I really like my therapist only I think she is lying to me. it’s like I am being manipulated into something instead of discussing the issues honestly. this really bothers me.
I also feel like there are other problems but am afraid to confront her about it. what am I supposed to do – call her a liar?
I like her and don’t want to lose her.
judy
Why? What is she telling you that is dishonest? (Bearing in mind that sz and paranoid delusional bipolar do this to us because that’s what they do.)
Did you have any people on your family of origin you were forced to depend on who lied to you, invalidated your sense of reality, over-restricted you, over-limited you, etc?
What kind of therapy does she do with you?
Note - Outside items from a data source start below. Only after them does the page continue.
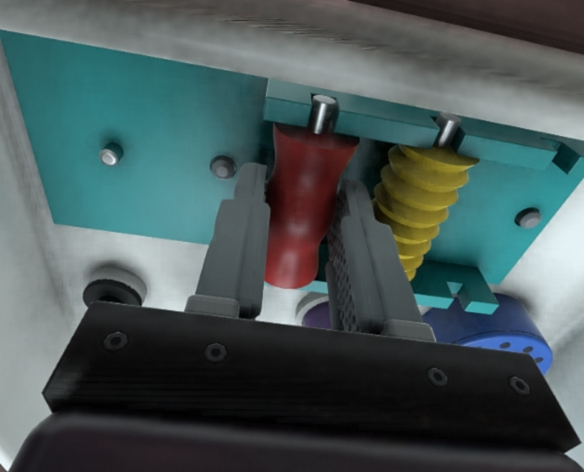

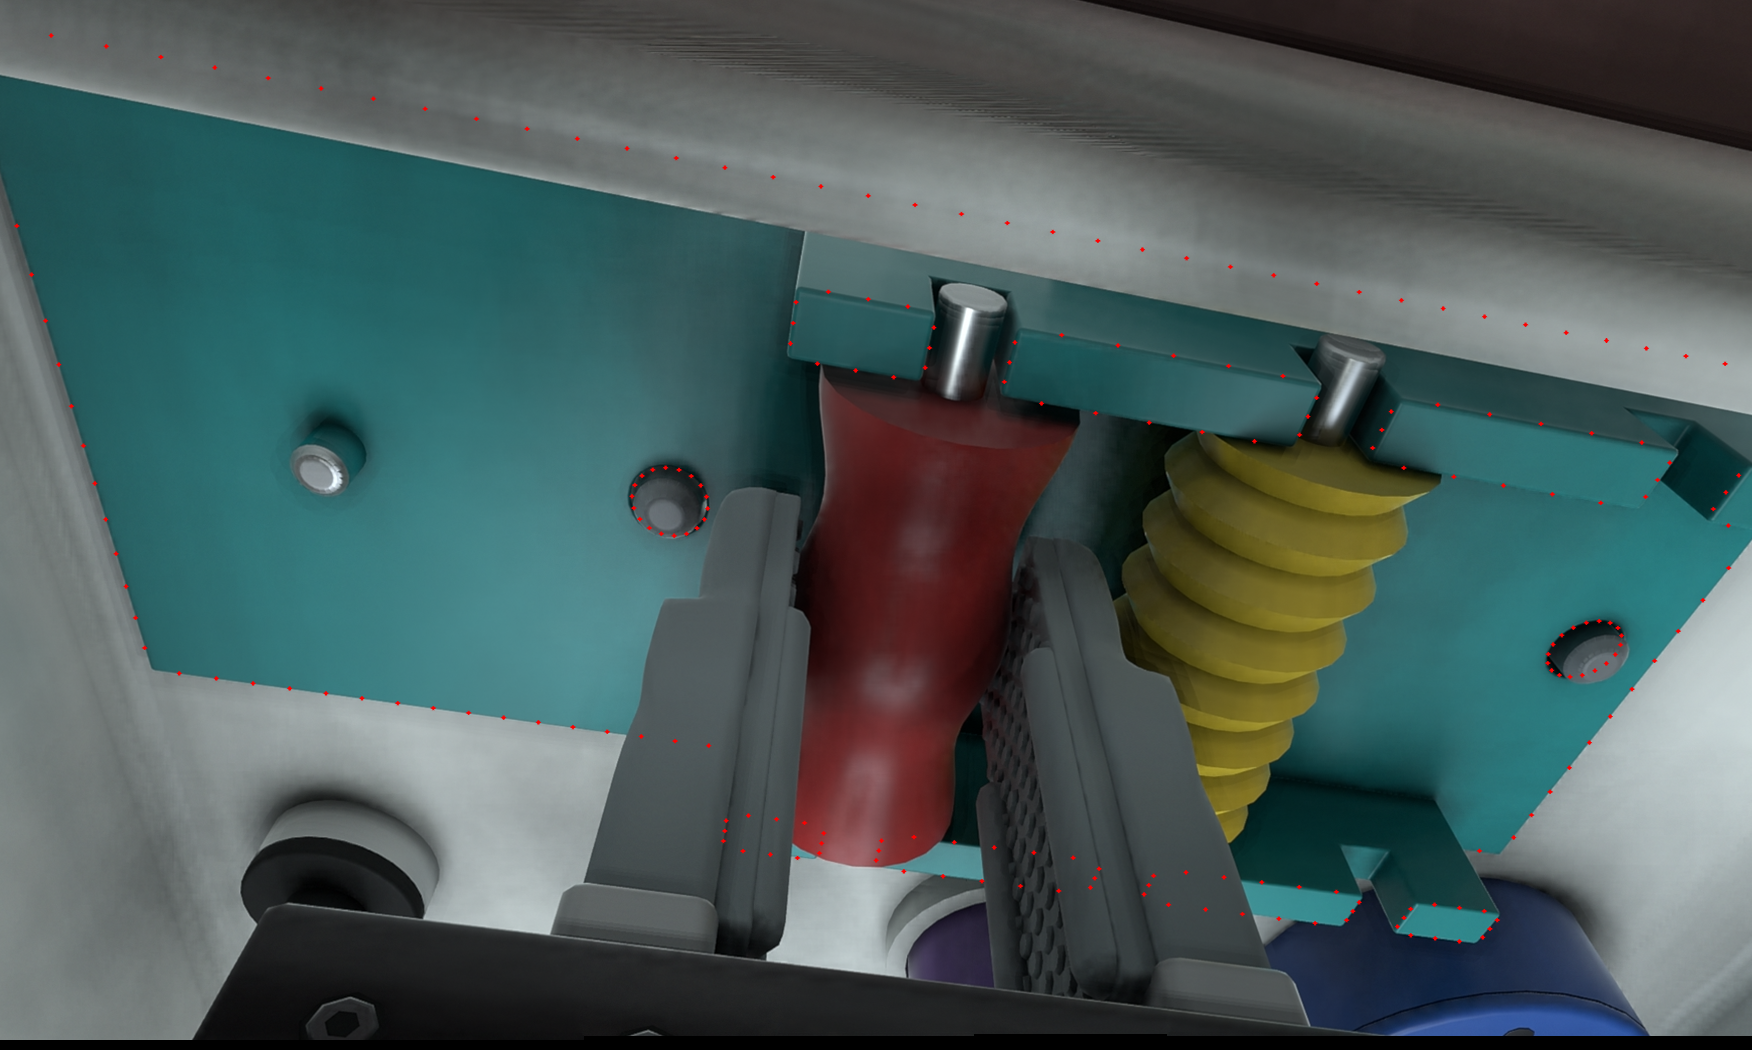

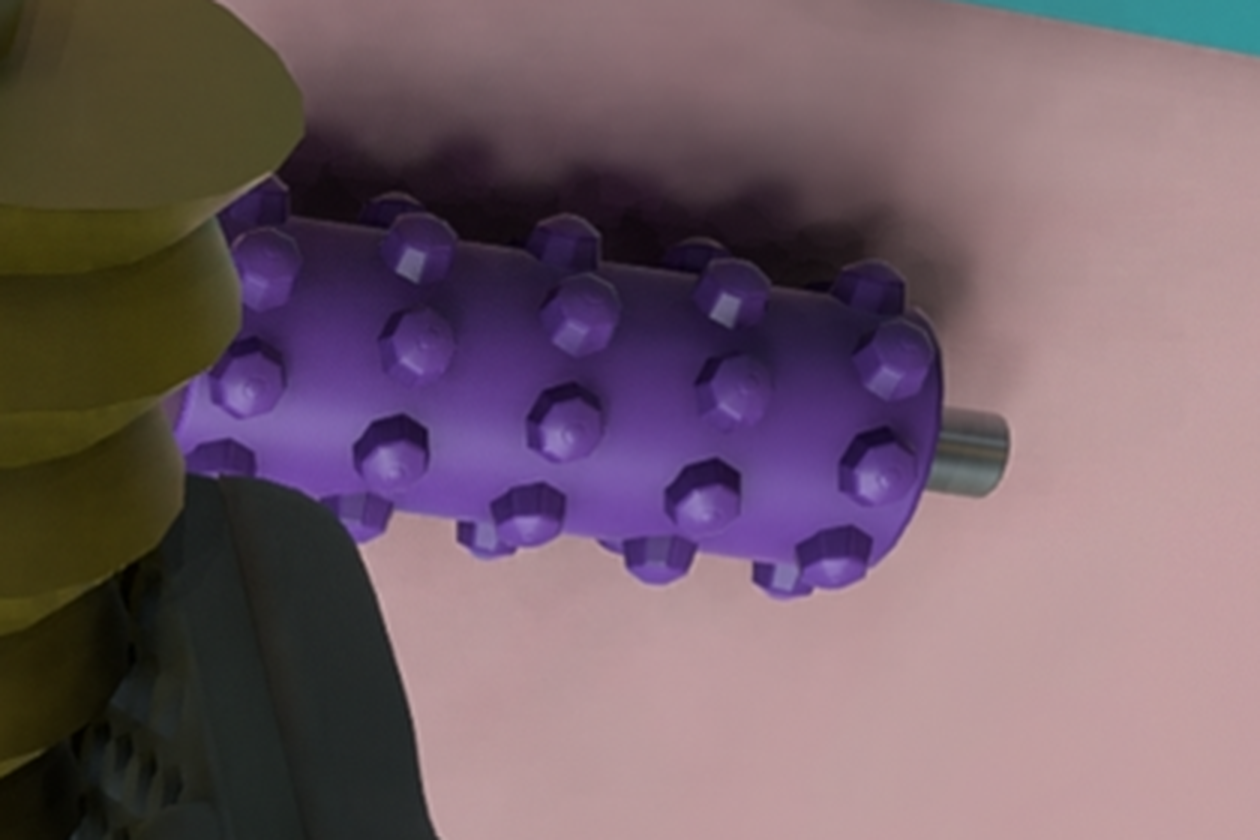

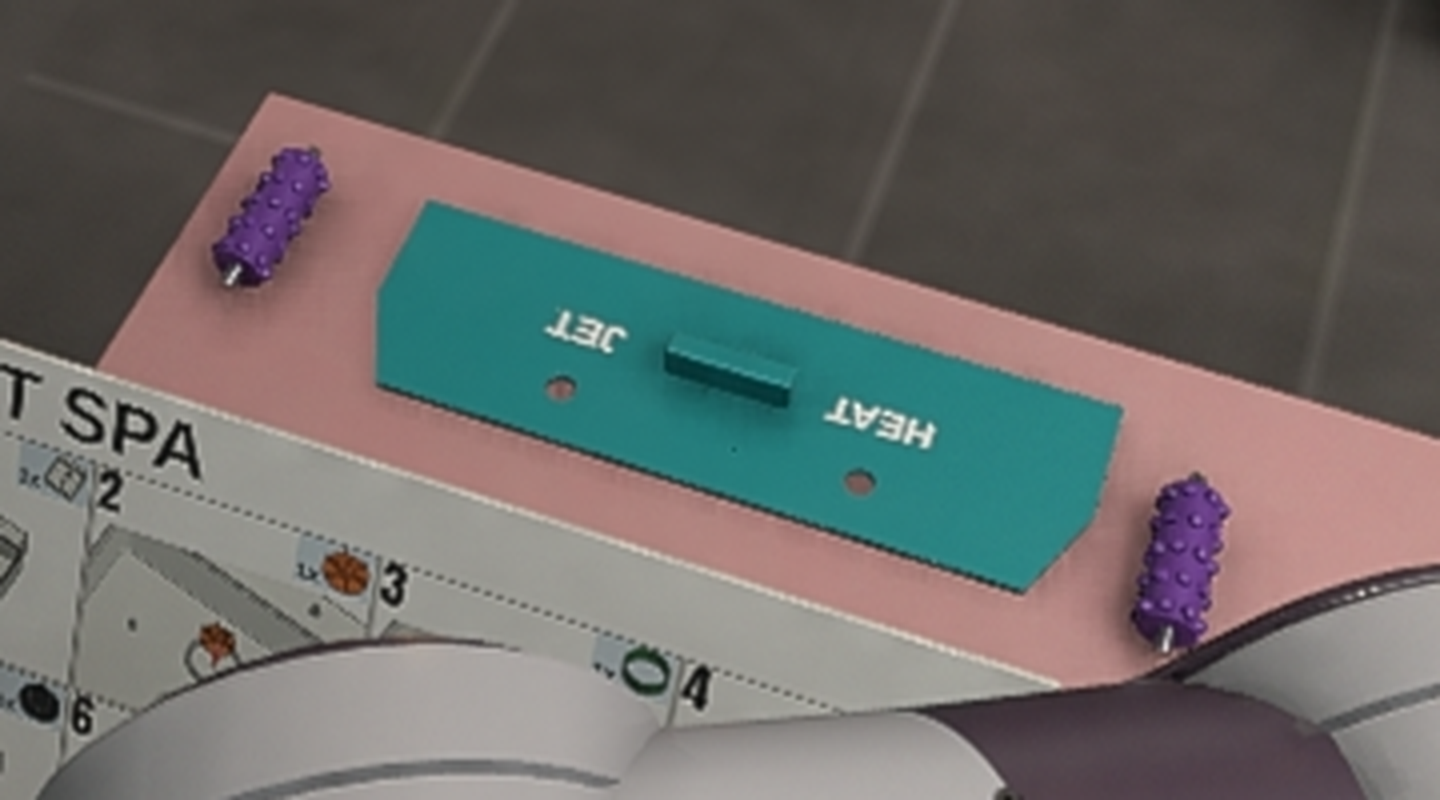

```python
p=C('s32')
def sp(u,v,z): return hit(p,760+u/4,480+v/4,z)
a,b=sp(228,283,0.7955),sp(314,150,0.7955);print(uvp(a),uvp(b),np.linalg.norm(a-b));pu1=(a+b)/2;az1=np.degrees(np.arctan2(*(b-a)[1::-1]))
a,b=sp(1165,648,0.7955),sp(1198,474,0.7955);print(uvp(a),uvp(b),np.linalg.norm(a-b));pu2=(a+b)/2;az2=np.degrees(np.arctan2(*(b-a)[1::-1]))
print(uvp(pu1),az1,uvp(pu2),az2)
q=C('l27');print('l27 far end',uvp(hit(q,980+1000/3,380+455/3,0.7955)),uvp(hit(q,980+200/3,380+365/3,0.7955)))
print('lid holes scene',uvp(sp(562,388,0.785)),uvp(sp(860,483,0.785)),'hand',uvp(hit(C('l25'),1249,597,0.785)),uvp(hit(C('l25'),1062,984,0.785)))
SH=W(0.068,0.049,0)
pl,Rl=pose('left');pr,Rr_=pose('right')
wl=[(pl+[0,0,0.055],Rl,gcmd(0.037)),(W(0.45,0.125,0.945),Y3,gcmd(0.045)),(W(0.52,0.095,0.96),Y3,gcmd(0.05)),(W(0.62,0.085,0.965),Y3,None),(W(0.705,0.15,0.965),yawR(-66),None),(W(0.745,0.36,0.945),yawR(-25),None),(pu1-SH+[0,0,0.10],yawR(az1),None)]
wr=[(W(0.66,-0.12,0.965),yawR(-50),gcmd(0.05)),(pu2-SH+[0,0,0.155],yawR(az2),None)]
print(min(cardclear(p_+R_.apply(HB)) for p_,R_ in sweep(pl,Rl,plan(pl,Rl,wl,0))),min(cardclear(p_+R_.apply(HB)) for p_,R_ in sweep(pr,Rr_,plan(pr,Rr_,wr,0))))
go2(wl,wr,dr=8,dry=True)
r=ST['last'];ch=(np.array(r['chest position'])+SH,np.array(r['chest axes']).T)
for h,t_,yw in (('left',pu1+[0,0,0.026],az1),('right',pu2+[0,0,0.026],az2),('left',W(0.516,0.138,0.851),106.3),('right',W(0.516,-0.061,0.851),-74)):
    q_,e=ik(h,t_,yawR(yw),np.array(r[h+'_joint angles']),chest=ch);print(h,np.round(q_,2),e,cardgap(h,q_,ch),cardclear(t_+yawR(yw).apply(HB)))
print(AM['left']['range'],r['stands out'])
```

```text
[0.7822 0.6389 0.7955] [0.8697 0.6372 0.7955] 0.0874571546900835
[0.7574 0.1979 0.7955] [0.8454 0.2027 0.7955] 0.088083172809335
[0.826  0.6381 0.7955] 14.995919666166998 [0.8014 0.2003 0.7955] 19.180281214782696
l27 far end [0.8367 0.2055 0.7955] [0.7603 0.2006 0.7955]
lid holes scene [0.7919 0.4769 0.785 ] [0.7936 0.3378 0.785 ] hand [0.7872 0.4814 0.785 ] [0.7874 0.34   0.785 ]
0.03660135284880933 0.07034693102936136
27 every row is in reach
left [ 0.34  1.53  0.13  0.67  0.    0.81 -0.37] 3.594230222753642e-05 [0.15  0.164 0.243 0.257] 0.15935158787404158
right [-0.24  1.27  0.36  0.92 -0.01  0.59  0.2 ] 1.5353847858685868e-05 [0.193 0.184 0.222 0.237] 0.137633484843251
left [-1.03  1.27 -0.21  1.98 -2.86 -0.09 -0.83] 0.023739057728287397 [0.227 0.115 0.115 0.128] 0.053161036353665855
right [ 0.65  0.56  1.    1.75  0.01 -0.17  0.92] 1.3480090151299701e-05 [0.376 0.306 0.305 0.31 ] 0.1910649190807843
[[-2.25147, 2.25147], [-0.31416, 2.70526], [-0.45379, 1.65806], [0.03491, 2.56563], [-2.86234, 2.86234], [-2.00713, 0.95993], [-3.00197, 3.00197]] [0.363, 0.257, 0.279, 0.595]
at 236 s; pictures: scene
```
I believe notmoses that some of the stuff I tell her has some truth to it and all she ever says is that it is my paranoid delusions acting up again and I should tell myself that.
it bothers me quite a bit, sorry.
judy
Our paranoid delusions almost always have a basis in actual facts, though what we do with the facts may get unreasonable. (At least, mine do.)
My actual facts have to do with the subtly crazy-making, adoptive parents I inherited after my natal ma left me with them. Adoptive Ma was icky-gooey lovey-dovey here and quite suddenly a raging maniac there. Adoptive Da was either unplugged or disgusted (not in the least because he wasn’t very happily married and he needed a safe target for his frustration).
I never trusted people for long, but when I was mis-dx’d and mis-medicated for several years by supposed “expert professionals,” what limited capacity to trust I had was almost totally wiped out for most of decade.
What are your actual facts?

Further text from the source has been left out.